We're still looking for Wally

Where's Wally?, we asked ourselves many years ago when faced with the dilemma of the page full of tiny figures in different attitudes.

Thomas Osborne
Thomas Osborne
11 September 2022 Sunday 20:47
13 Reads
We're still looking for Wally

Where's Wally?, we asked ourselves many years ago when faced with the dilemma of the page full of tiny figures in different attitudes. Martin Handford gave this generic title to a collection of children's books where he invited us on an adventure to find a protagonist, Wally, dressed in blue trousers, red and white striped shirt. We had to rescue the individual from the crowd, to differentiate him in the midst of chaos. Sometimes it wasn't easy at all.

Perhaps Wally's success consisted in having made a metaphor for today's world, where it is so complicated to distinguish what is named and known from what is anonymous, only a small part of the mass that makes everything homogeneous.

It would be interesting, using Handford, to make a collection of books entitled: Where is the reader? Imagine the page of a large format book full of figures and objects. Each one should be related to characters who talk on the mobile phone, send watsaps, watch series on a tablet, play computer games... and a long list of virtual or technological experiences.

In any corner, there would be a character with his face buried in the pages of a book. A simple reader of a vulgar paper book, of those that accompany us from the bedside table or the bottom of the bag, that smell of ink, in which we can underline sentences that reach our hearts, or lose there are bus tickets, cinema tickets or rose petals. Books that we fill with sand when we read them on the beach, or that we keep like a treasure, determined to re-read them because they have moved us and are part of our lives.

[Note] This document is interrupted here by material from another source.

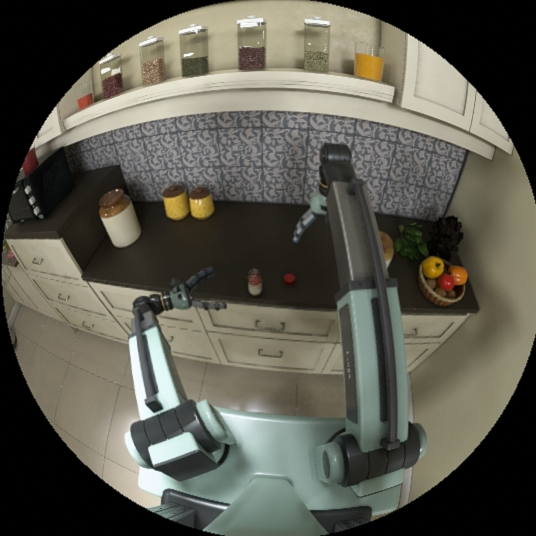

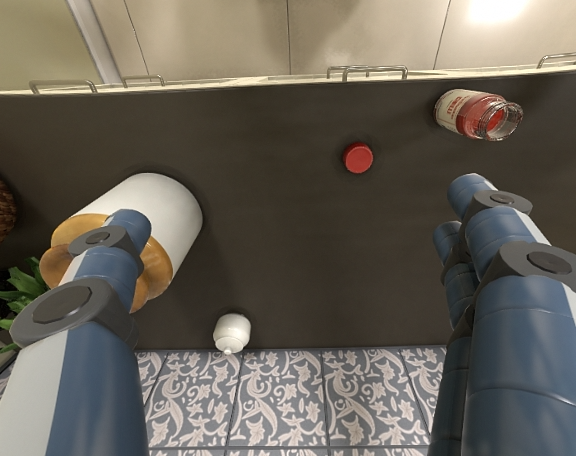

With these books in our hands, we transform into Bastian, the protagonist of Ende's endless story: that insecure boy, victim of bullying at school, whom the magic of literature transformed into a true hero.

Let's imagine an invented version of Where is the reader? We rush through the pages with a curious, eager look. It is very difficult to find the character you read among those who follow series, play galactic battles, create avatars or record voice messages. The technological multitude dilutes the individual book reader, who resists disappearing and takes his place, stubbornly, on the page. It is the reader who survives, who refuses to disappear. It is all of us, determined not to abandon stories, convinced of the truth of Gianni Rodari's words: “I believe that stories, old and new, can help educate the mind. The fairy tale is the place of all hypotheses”.

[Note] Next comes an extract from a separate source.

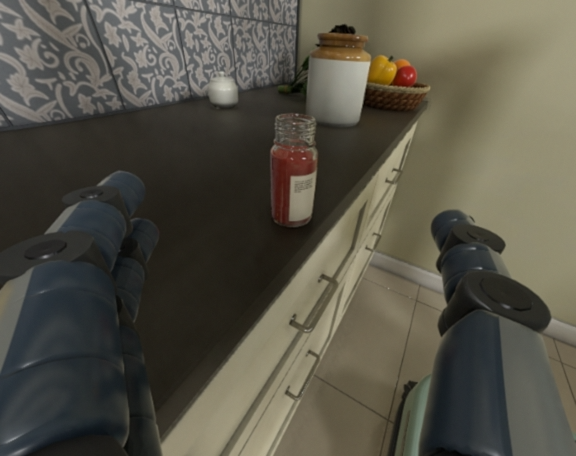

The return to the world after the pandemic has been progressive, but also strange. Seeing the theaters with audiences again, the cinemas occupied by spectators, the packed conference rooms and the presentations of a book with a reading public still amazes me. It's funny how situations that we took for granted, obvious and unimportant come to surprise us, but it turns out they weren't.

Technologies are devouring us, but maybe we only think so. They can be new languages ​​to explain the same thing as always: e-mails are today's letters, those that were written by measuring words, watsaps are modern telegrams, series are the new popular narrative, audiobooks they replace the voices of the old storytellers, who modulated the tone so that a circle of attentive faces followed the adventures they told. Irene Vallejo already says it: "The future always moves forward by looking back at the past". Fortunately, I would add.

I have started reading Neandertales, la vida, el amor, la muerte y el arte de nuestros primos lejanos by Rebecca Wragg Sykes. Based on her research on the Paleolithic, the author claims aspects such as technological creativity. It refers to his intelligence, and to the curiosity that is at the origin of all great human advances. So, the man of the present shares DNA with his very distant relatives. In the same way, in our future evolutions, it is likely that we will not cease to be the perpetual explorers looking for the special, different figure of Wally. Or the eternally reading character, who smells the ink of books with pleasure.